Пентхаус | страница 22



— У меня не может быть детей, дорогой мой доктор. И никакой ваш метод мне не поможет. Девяносто пятый год помнишь? С какими зверями мы тут бизнес делали, помнишь?

Моя спина холодеет.

— Не помнишь, откуда тебе помнить, — он смотрит на меня, болезненно скривив губы. — Ты тогда еще на переменке подрачивал. Золотое детство. Так ведь?

Его пальцы переплетаются, как толстые сосиски. Я знаю — точнее, вспоминаю по рассказам — те времена, которые называют «лихими девяностыми», по сравнению с недавними беспонтовыми «нулевыми». Кого и за что он называет зверями, я тоже прекрасно понимаю.

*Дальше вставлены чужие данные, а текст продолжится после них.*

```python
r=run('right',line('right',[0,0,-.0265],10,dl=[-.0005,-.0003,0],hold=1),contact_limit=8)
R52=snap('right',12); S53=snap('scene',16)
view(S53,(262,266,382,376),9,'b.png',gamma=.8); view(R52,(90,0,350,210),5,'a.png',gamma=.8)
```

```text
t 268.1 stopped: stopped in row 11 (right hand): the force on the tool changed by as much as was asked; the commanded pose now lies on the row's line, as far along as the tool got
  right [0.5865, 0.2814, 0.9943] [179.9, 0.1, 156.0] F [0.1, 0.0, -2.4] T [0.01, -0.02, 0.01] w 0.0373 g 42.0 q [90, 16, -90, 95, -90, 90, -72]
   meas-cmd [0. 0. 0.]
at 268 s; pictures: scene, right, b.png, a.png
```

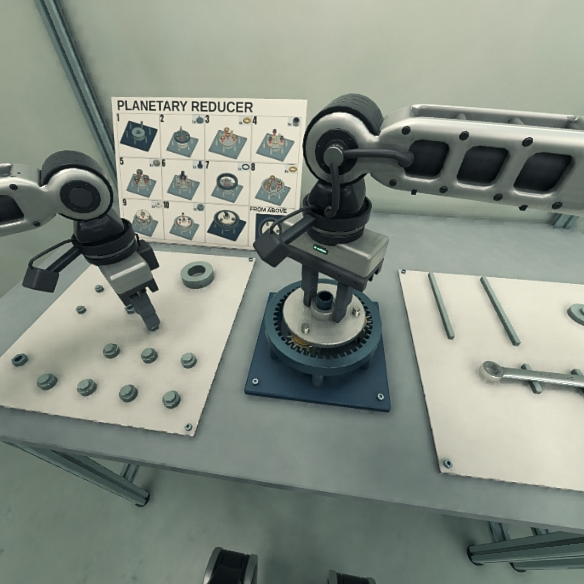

Ему, вероятно, сделали имплантаты, чтобы в бане никто ничего не замечал. И его член, возможно, сохранил функциональность: в последние годы появилось множество хитрых средств, позволяющих за очень много денег приподнять свой статус, наполняя пещеристые ткани уже ненужной кровью. Не для любви. Разве что — для жалости.

— Ты, я вижу, меня понял, — говорит Виктор. — Только лучше бы тебе этого не знать. С этим знанием, дружище, долго не живут.

— Я буду молчать, — предлагаю я, чувствуя себя хуже некуда. — Никто никогда ничего не услышит.

Поднимаясь из-за моего стола, Виктор спокоен. Даже очень спокоен.

— И все же странно, — говорит он. — Почему — ты? Зачем она выбрала именно тебя? Мне тебя даже жалко немножко, не поверишь. И еб…шь ты классно…

Он подходит ко мне вплотную, и я чувствую, как от него тонко и противно пахнет пропотевшей одеждой и каким-то дорогим мужским парфюмом. Взамен настоящего пота.

— Но это все в прошлом. А по-настоящему… придется тебе с нами поехать.

«Вот и все», — думаю я.

Но тут, как это бывает даже в самых страшных сказках, дверь отворяется, и за ней виден один из давешних костоломов:

— Виктор Петрович, там это… спецура…

Что-то эти слова означают для Виктора Петровича, потому что он мигом сдувается. Внимательно смотрит на меня. И резво выбегает в приемную.

Оттуда доносится неясный шум. Затем возвращается один из викторовых подручных и очень умело высвобождает меня из пыточного кресла.

— Спокойно, — говорит он. — Всё забыли.

Не понимая ровным счетом ничего, я выхожу из кабинета. Лидка, бледная как простынка, сидит за стойкой, послушно упершись взглядом в компьютер. Наши гости поспешно покидают помещение через черный ход. За ними хлопает дверь, будто что-то где-то взорвалось. И наступает тишина.

Тогда Лида поднимает глаза на меня. В глазах этих стоят слезы:

— С вами все в порядке, Артем?

Я киваю.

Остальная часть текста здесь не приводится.